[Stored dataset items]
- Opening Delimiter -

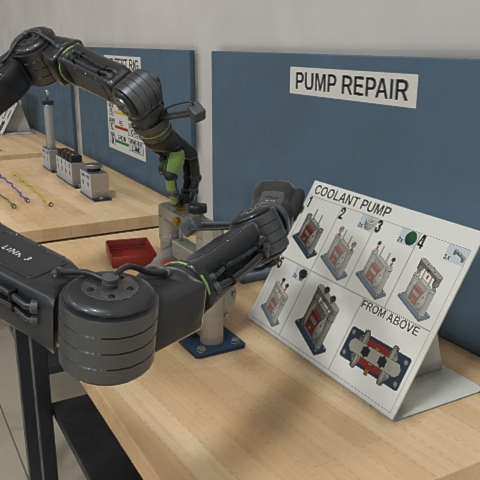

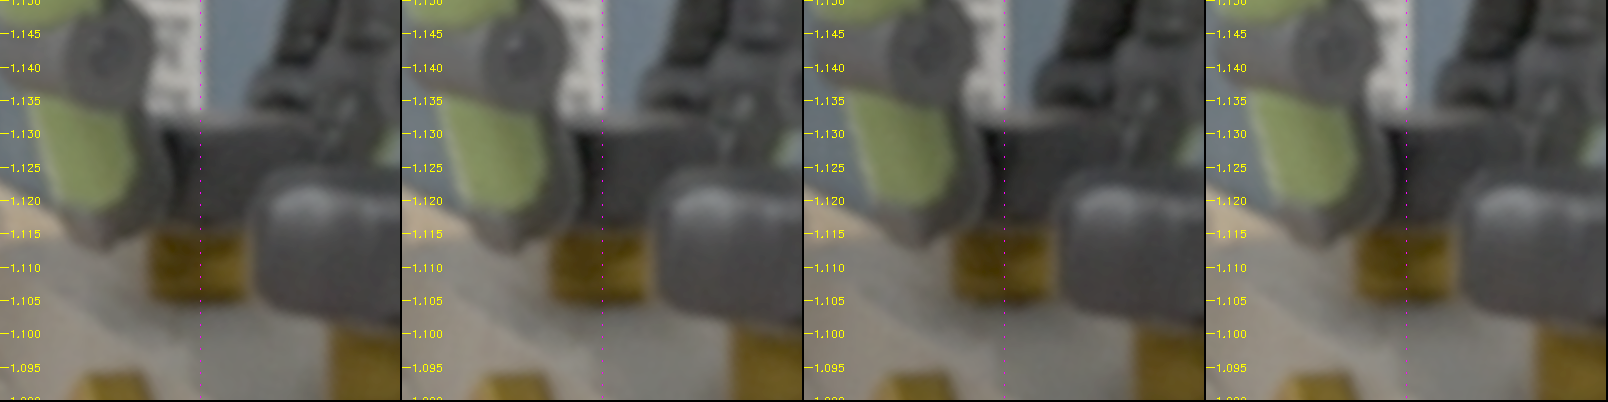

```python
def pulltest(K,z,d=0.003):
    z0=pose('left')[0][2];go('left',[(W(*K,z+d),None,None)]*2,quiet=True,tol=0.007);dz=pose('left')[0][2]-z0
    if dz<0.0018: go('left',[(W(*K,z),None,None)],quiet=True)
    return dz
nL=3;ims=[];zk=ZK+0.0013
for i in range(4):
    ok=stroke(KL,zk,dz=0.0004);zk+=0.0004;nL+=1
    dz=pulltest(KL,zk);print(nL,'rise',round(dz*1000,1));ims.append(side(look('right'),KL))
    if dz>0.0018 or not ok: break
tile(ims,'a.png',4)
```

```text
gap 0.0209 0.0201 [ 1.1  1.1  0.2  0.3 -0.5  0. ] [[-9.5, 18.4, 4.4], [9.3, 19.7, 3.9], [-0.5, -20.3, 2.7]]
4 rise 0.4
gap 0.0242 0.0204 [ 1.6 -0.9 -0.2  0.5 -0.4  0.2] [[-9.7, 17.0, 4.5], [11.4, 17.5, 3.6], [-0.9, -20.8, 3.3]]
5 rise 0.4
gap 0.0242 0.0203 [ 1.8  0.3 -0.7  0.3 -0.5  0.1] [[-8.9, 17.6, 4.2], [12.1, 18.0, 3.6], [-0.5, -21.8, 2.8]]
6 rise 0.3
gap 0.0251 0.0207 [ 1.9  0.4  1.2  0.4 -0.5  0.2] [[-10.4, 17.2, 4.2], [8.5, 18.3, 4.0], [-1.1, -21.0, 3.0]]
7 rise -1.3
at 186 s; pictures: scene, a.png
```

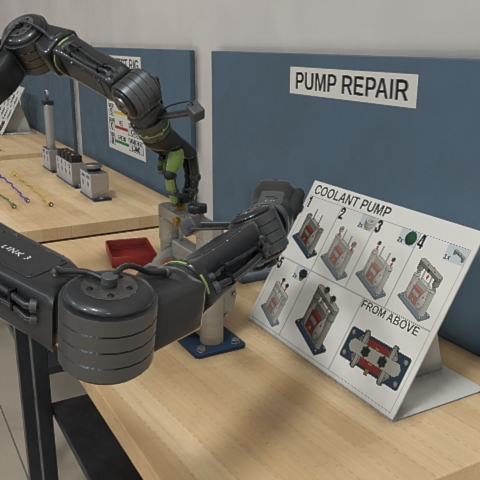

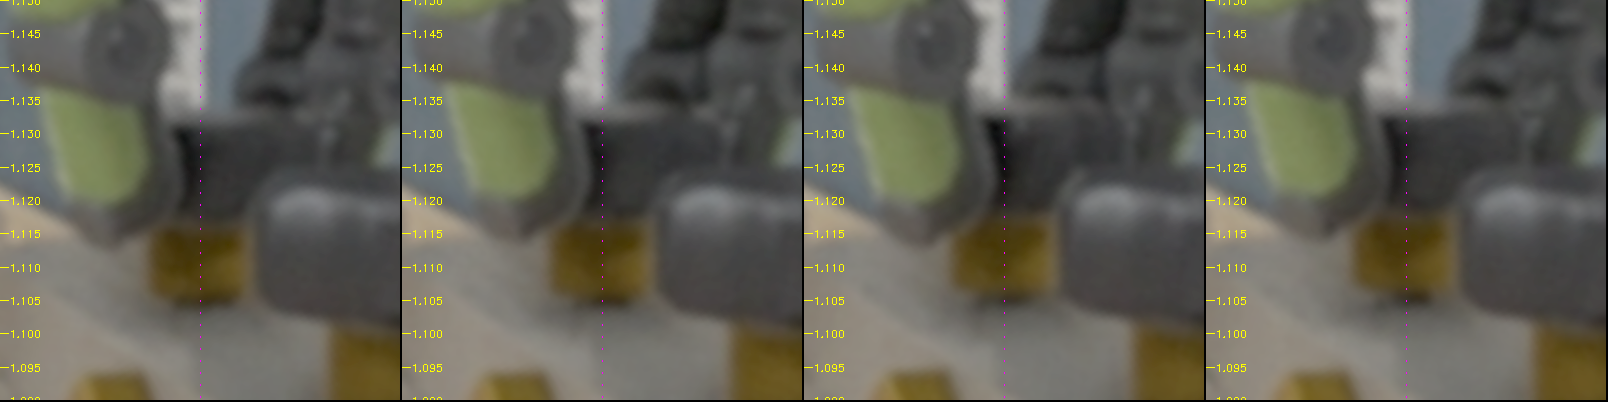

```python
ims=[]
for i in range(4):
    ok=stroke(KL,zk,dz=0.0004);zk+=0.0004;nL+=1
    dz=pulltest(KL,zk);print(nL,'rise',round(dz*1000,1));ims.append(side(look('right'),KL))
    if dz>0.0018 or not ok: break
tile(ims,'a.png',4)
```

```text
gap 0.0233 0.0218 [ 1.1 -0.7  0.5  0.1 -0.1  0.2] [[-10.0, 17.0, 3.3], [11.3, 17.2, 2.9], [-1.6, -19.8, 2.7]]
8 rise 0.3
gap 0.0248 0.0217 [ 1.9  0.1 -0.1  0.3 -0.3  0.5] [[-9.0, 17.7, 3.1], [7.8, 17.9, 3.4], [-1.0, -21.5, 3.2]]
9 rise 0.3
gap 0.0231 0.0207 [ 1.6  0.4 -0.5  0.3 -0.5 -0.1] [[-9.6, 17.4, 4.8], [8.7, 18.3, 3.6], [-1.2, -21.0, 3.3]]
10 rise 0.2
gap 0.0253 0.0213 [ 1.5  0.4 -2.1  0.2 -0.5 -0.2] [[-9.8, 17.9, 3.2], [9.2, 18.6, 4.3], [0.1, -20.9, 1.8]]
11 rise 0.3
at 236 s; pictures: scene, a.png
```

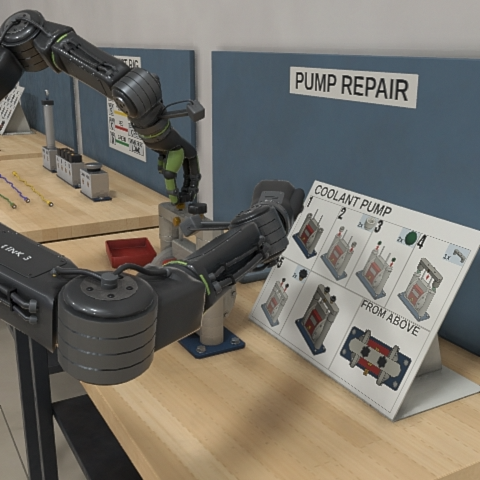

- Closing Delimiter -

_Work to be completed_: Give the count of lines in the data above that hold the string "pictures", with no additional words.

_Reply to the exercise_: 2